Those touching the cube reported odd sensations of floating and day-dreaming, and access to it was rapidly restricted. Tests were made. Artists. Musicians. Mathematicians. It was Mironov who discovered the "directed calculation" of the device. His report on the box remained the most incisive to date.

The box, it seemed, allowed a person touching it to "imagine" math, which could then live on in the device even after contact was lost, spinning, calculating and changing. Furthermore, it allowed this simulationto be "seen" by the operator, and somehow, understood, even when the figures became staggering. Eyes closed, touching the metal, worlds of math that lived on their own, tumbling into existence as colors, shapes, sounds would form, inside the box.

-Contingencies (1984), Dennis Detwiller


This odd, 196.6 kilogram,  .2 meter by .2 meter cube of a seamless, unknown grey metal was recovered by the Soviet Union sometime in 1948. The limited files which still exist on its origin place it with a COMINTERN agent called Kipling who ferried it to Soviet submarine from an unknown recovery point "somewhere in the middle of the continent". 

The jumbled report from Kipling claimed the device had been in the possession of three American agents (dead), that it had come from an undisclosed "library in the desert", and oddly, that it pre-dated the dinosaurs. 

In 1951, it was given to Dr. Igor Mironov, for whom it was named, and who deduced its alien purpose. Touching the metal with bare skin and closing one's eyes was enough to activate it. The device boosted the mathematical abilities of the user, and projected those maths and simulations out in an internal illusion which filled the "daydream" perception of the subject. One might imagine the math behind the flow of liquids in a pressurized tube for instance, and instantly "see" the tube fail when the math indicated the pressure was too great. It created a perfect, physical simulation of the world within the mind of the lone operator, dependent on the mathematical ability of the user. 

These simulations can be set to "run" even when someone is not present (as long as another individual does not touch the device). Subjects have reported the illusion of vast amounts of time passing within the "box" when touching it. When the device is active, it emits a very slight humming noise in an unknown manner. 

Mironov used it to make startling breakthroughs in rocket technology, overcoming several severe problems in the first Soviet ballistic missiles. Eight months later, after multiple breakthroughs, Mironov poisoned his wife and three children with rat poison, murdered four seemingly random people, and then jumped in front of a train. 

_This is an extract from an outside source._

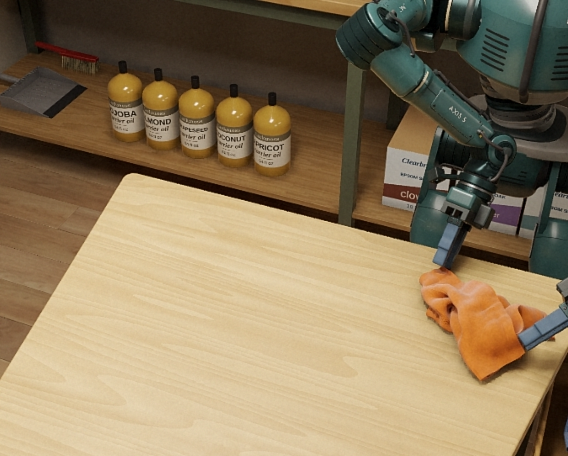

The device was moved to GRU-SV8's "Black Museum" facility, and there, sat for years, unattended. In 1984, the device was cleared for use, and given to Dr. Arkady Egorov, a computer scientist and mathematician tasked with using it to accelerate Soviet research into space and computer technology. Egorov worked with the device for a short time, and then, after some modest successes, seemed to suffer a psychotic break, locking himself in the "Black Museum" and using the device for unknown purposes. Egorov was gunned down by SV8 troops when they finally gained access to the lab. 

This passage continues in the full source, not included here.